Im Rahmen von Polizei- oder Rettungsdiensteinsätzen kommt es immer wieder dazu, dass wehrhafte Personen unter Anwendung von Zwang fixiert werden müssen. Darunter sind auch Fälle, in denen die Person im weiteren Verlauf verstirbt. Selbst wenn die Ausgangslage sehr unterschiedlich sein kann, ist die Endstrecke massive körperliche Anstrengung, Zwang und Atemstillstand. Warum eigentlich? Und was ist Acute Behavioural Disturbance?

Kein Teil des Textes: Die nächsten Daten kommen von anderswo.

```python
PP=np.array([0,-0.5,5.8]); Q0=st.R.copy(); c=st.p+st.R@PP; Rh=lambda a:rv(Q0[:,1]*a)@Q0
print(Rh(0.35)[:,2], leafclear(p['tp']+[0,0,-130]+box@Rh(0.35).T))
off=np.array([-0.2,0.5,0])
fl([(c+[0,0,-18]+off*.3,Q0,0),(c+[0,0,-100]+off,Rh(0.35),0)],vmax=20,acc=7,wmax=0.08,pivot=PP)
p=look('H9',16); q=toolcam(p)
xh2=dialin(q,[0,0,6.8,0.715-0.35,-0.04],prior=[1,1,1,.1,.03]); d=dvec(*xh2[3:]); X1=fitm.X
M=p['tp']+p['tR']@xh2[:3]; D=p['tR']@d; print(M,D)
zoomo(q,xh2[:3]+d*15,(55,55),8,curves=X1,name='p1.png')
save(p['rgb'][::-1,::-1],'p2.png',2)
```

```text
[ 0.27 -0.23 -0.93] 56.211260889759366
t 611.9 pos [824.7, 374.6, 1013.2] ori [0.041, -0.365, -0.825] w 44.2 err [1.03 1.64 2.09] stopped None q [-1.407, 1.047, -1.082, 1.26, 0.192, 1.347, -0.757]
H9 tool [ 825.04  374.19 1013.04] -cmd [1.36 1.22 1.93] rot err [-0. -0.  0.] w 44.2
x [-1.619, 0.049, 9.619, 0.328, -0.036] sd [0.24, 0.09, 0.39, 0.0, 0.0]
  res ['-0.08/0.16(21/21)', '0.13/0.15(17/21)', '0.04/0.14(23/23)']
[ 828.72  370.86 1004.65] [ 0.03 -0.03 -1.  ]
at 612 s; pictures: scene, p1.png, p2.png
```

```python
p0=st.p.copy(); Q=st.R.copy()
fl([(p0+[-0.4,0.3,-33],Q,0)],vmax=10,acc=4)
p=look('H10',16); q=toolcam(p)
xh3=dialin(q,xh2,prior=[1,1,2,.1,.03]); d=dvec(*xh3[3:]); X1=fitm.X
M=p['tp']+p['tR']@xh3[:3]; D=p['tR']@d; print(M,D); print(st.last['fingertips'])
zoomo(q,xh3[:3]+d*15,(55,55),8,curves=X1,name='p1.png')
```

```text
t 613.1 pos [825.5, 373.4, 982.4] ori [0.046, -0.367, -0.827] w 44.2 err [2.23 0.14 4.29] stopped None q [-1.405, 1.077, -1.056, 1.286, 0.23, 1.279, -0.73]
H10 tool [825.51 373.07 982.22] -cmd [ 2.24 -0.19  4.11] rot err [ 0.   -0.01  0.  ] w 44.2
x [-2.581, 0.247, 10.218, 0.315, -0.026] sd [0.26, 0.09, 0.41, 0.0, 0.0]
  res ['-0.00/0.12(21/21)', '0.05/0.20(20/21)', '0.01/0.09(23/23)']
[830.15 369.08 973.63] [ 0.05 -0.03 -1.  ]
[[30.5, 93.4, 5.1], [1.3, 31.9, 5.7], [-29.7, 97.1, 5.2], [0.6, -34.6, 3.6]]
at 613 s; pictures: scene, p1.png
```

Aus vielen verschiedenen Gründen können Menschen sich unkooperativ, scheinbar unlogisch, aggressiv, verwirrt, agitiert, ängstlich, aufgebracht, fahrig und nervös verhalten. Neben der Psychose können auch Intoxikationen, Hypoglykämien, Schädel-Hirn-Traumata, Enzephalopathien und Hypoxien solche Zustände auslösen. Im Englischen werden diese Fälle unter ‚Acute Behavioural Disturbance‘ (ABD) zusammengefasst.
ABD ist ein Sammelbegriff für einen Zustand, der aufgrund vieler verschiedener Faktoren ausgelöst wird. Das Zusammenfassen dieser vielen Pathologien hat den Vorteil, dass man in der Praxis eher an ABD denkt und nicht „in die Falle tappt“. Aber in welche Falle eigentlich?
In die Falle, einen Menschen falsch einzuschätzen, die Pathophysiologie zu verpassen und im schlimmsten Fall einem Atemstillstand beizuwohnen.Der Nachteil ist, dass Forschung und zielgerichtete Therapie so erschwert werden. Meiner Erfahrung nach bekommt man die meisten Fälle mit Hilfe guter Kommunikation unter Kontrolle. Manchmal aber eskaliert die Situation. Der verwirrte Patient handelt gegen den Wunsch des Teams und alles, was man versucht zu unternehmen, lässt die Situation nur noch mehr entgleiten. Schlimmer noch, manchmal ist Zwang nötig um den Patienten selbst zu schützen, etwa weil er droht auf die Autobahn zu laufen.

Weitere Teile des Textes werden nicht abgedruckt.